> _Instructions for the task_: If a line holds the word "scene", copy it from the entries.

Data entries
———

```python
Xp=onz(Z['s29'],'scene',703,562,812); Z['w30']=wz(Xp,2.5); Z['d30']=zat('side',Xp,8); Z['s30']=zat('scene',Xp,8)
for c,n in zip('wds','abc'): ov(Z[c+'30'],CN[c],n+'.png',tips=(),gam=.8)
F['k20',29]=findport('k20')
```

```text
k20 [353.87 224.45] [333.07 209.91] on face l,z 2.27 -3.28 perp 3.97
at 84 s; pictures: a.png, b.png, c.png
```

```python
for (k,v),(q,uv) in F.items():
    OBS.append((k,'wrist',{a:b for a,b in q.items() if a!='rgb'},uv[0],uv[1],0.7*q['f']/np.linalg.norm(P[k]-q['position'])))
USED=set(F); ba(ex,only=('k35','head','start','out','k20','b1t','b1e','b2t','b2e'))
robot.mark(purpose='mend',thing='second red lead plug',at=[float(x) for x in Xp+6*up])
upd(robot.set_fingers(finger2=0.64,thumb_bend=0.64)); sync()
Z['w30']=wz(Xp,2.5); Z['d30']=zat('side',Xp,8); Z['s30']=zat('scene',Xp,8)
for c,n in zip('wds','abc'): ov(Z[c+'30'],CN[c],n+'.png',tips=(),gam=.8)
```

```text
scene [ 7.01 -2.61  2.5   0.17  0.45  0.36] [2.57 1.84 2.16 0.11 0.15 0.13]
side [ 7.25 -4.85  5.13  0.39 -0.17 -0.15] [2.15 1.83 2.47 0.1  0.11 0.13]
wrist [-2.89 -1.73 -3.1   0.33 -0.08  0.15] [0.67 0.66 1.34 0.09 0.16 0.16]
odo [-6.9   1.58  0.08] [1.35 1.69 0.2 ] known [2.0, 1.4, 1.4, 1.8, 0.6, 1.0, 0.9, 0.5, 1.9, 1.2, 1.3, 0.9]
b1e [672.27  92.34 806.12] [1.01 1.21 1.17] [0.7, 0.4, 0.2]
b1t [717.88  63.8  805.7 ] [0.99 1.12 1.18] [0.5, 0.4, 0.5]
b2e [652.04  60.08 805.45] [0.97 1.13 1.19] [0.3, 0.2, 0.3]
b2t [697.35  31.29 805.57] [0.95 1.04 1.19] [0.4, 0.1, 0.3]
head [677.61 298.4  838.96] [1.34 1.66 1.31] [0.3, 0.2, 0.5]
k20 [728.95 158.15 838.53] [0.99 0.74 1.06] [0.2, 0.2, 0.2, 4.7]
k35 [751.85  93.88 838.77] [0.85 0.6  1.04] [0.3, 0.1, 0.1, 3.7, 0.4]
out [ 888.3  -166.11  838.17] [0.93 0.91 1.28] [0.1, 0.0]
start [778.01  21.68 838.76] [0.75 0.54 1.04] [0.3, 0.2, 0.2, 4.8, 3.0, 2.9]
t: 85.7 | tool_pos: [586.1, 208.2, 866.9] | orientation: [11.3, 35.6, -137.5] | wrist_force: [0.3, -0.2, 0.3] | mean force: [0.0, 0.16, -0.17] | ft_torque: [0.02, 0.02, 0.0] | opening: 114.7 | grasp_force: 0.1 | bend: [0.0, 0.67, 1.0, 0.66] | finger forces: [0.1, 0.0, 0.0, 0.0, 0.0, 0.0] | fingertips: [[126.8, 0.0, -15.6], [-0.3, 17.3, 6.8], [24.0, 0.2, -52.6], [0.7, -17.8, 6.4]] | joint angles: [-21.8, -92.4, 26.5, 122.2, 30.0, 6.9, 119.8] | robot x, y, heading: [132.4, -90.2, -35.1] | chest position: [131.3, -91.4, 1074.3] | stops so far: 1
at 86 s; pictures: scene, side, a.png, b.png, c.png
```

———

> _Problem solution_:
Xp=onz(Z['s29'],'scene',703,562,812); Z['w30']=wz(Xp,2.5); Z['d30']=zat('side',Xp,8); Z['s30']=zat('scene',Xp,8)
Z['w30']=wz(Xp,2.5); Z['d30']=zat('side',Xp,8); Z['s30']=zat('scene',Xp,8)
scene [ 7.01 -2.61  2.5   0.17  0.45  0.36] [2.57 1.84 2.16 0.11 0.15 0.13]
at 86 s; pictures: scene, side, a.png, b.png, c.png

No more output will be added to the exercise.